What helps to achieve targeted colours is adding auxochromes, it also helps influence solubility. Adding more of an electron-donating to the azobenzene structure creates a bathochromic effect, which is a shift of a band so the energy lowers or the wavelength becomes longer. Bathochromic effect happens when an electron-donating (NH2) and electron-accepting (NO2) groups are put in conjugation. Nitro groups are beneficial in this which contribute to their prevalence in dispersed dye structures. More electron-attracting groups conjugated with electron donor makes a bathochromic effect. When alkyl groups are added to the N-atom, the effect of electron-donating on amino groups are boosted.

Fig. 6

Effects of substituent groups within an azo-dye system

Environmental Impacts:

With the way the fashion industry works to give different colours for our clothes is by having tons of water involved. For removing colour, cleaning, bleaching, dying causes pollution in textile wastewater.

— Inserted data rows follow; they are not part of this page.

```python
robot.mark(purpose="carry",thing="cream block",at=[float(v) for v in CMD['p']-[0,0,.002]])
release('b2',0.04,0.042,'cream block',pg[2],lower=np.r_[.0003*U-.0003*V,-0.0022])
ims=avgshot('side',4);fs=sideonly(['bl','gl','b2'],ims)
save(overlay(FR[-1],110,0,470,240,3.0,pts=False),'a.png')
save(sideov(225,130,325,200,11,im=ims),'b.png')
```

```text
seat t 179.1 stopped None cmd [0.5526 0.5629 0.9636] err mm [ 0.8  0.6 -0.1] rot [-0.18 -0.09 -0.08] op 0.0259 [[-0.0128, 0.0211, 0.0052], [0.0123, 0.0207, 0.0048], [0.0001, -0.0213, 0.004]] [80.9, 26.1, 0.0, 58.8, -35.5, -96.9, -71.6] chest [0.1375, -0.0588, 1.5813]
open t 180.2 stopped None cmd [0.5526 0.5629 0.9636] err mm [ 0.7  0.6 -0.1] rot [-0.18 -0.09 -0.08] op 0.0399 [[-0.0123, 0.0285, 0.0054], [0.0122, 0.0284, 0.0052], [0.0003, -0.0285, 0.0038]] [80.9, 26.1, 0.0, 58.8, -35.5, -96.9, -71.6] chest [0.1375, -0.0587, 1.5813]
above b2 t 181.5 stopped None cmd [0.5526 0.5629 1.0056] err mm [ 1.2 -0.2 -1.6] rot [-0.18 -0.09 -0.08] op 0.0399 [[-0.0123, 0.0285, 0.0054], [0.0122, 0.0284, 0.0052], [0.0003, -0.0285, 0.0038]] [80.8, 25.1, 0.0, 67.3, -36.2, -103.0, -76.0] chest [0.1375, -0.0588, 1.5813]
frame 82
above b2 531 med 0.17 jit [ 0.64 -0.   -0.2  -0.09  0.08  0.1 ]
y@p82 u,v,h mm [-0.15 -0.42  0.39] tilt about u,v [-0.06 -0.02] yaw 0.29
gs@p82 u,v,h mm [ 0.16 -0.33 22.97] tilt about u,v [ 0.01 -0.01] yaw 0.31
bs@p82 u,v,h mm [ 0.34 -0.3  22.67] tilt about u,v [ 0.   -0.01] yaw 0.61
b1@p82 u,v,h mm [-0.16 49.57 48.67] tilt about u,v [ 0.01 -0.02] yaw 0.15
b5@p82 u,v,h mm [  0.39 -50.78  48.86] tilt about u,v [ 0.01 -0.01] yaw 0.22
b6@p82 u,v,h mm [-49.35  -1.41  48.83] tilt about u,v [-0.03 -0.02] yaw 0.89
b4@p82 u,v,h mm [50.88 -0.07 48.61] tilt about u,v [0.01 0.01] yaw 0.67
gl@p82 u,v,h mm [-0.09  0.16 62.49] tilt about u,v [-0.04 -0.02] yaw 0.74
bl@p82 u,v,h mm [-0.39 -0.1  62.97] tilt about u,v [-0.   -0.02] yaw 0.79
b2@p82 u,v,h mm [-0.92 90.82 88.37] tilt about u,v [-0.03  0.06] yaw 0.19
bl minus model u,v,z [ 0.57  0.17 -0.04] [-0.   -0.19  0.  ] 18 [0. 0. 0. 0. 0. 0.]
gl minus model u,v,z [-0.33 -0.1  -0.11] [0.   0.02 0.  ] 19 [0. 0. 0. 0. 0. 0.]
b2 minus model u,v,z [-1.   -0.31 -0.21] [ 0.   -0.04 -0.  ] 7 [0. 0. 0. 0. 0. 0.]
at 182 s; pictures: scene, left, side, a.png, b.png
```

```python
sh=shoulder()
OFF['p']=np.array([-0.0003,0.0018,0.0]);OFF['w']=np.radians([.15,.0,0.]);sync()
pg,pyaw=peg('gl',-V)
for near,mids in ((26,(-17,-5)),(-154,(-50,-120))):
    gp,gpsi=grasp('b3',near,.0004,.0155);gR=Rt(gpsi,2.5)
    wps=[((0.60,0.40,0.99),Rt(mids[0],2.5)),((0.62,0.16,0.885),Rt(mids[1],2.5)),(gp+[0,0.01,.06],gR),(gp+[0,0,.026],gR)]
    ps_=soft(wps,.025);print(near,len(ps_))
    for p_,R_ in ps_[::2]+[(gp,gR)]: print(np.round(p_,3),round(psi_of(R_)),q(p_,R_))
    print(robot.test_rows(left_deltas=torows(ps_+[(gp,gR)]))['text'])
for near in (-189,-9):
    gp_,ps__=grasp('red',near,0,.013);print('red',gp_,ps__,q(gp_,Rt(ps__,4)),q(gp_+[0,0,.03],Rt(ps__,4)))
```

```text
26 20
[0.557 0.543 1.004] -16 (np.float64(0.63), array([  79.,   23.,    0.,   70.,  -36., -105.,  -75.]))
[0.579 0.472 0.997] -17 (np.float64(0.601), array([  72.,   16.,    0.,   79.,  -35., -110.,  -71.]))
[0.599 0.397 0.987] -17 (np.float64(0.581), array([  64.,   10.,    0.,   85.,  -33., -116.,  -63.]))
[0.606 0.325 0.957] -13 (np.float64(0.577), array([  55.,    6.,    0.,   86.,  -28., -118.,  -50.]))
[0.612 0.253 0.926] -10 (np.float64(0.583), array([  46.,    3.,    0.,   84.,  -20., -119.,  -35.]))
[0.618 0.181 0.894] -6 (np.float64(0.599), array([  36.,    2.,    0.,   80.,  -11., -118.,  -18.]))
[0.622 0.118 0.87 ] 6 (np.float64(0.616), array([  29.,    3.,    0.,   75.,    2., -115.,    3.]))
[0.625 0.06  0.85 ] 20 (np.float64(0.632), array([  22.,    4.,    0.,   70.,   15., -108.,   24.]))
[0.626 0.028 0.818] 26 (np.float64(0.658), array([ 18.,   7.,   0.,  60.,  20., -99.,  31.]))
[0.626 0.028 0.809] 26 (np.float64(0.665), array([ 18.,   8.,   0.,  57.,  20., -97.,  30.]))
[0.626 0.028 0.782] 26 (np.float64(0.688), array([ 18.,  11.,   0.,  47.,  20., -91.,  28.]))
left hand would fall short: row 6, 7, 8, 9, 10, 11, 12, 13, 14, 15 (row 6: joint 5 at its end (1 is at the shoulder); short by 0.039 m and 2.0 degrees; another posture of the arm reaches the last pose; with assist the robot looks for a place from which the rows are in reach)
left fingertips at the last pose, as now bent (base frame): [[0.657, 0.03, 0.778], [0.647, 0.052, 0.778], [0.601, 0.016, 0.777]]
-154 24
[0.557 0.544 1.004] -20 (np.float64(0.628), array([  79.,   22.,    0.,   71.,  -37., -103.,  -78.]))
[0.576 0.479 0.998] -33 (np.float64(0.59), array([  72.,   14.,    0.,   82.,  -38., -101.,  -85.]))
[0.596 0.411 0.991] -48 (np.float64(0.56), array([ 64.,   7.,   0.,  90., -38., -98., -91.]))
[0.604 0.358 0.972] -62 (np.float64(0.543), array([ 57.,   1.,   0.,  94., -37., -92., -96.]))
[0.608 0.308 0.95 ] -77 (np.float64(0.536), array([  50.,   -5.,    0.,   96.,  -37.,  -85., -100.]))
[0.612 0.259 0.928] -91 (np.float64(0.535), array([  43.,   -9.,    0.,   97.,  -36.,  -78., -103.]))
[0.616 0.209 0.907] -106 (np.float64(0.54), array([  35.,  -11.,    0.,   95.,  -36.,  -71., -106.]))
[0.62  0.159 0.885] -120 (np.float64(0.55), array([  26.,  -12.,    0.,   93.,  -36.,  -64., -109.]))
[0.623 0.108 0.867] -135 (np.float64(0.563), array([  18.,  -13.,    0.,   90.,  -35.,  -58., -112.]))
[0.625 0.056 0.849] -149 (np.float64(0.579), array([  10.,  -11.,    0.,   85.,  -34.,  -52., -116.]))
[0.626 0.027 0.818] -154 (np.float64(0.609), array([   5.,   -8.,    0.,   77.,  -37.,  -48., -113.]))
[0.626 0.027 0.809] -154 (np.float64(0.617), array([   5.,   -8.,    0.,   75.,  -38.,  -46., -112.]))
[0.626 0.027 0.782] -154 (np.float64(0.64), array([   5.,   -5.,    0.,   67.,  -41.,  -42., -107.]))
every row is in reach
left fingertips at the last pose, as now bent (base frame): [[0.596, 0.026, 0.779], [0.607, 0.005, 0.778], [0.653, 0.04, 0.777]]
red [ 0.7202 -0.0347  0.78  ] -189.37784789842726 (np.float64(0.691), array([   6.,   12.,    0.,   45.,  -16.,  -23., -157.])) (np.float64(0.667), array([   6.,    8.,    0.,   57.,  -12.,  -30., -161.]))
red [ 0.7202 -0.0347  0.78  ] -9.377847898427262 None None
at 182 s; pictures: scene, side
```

When water is involved, the used water ends up in water bodies like lakes, rivers, and others which causes aquatic environment damage. The main pollutants are recalcitrant organic, toxicant, surfactant, colored and chlorinated compounds and salts in the textile run-offs. Drinking water, irrigation, and recreation water are limited for use because of the oxygen deficiency from high toxic and mutagenic dyes that causes light penetration and photosynthesis to decrease. Our DNA could also get damaged when a so-called N-hydroxylamines are formed. Dyes are created to keep their colour and not degrade so they stay in our environment for a very long time. An example is, at pH 7 and 25°C, it is about 46 years for the half-life of a hydrolyzed dye Reactive Blue 19. It is confirmed by mutagenic activity that our river and drinking water contain C.I. Disperse Violet 93 (DV93) (DB373), C.I. Disperse Orange 37 (DO37) and C.I. Disperse Blue 373 which means that flotation, coagulation, flocculation, and pre-chlorination (effluent treatment) do not work as much as everyone would want to remove the dyes from water.

Conclusion:

Looking at our surroundings, there are colours everywhere. Everything that exists has colour and we can manipulate the colours to our liking. We can see different colours because each conjunction can absorb a different amount of radiation, they have different lengths, and have different amount of chromophore and auxophore. Chromophore is the most responsible for the given colour a paint or ink has. These colour giving chemicals doesn’t only give colour in our lives but they also cause damage to health and homes. They create harmful chemicals which contaminate our waterbodies that we use for daily cleaning or drinking. We can now understand how colours are implemented in dyes, how they are created, and what are the cons to using them.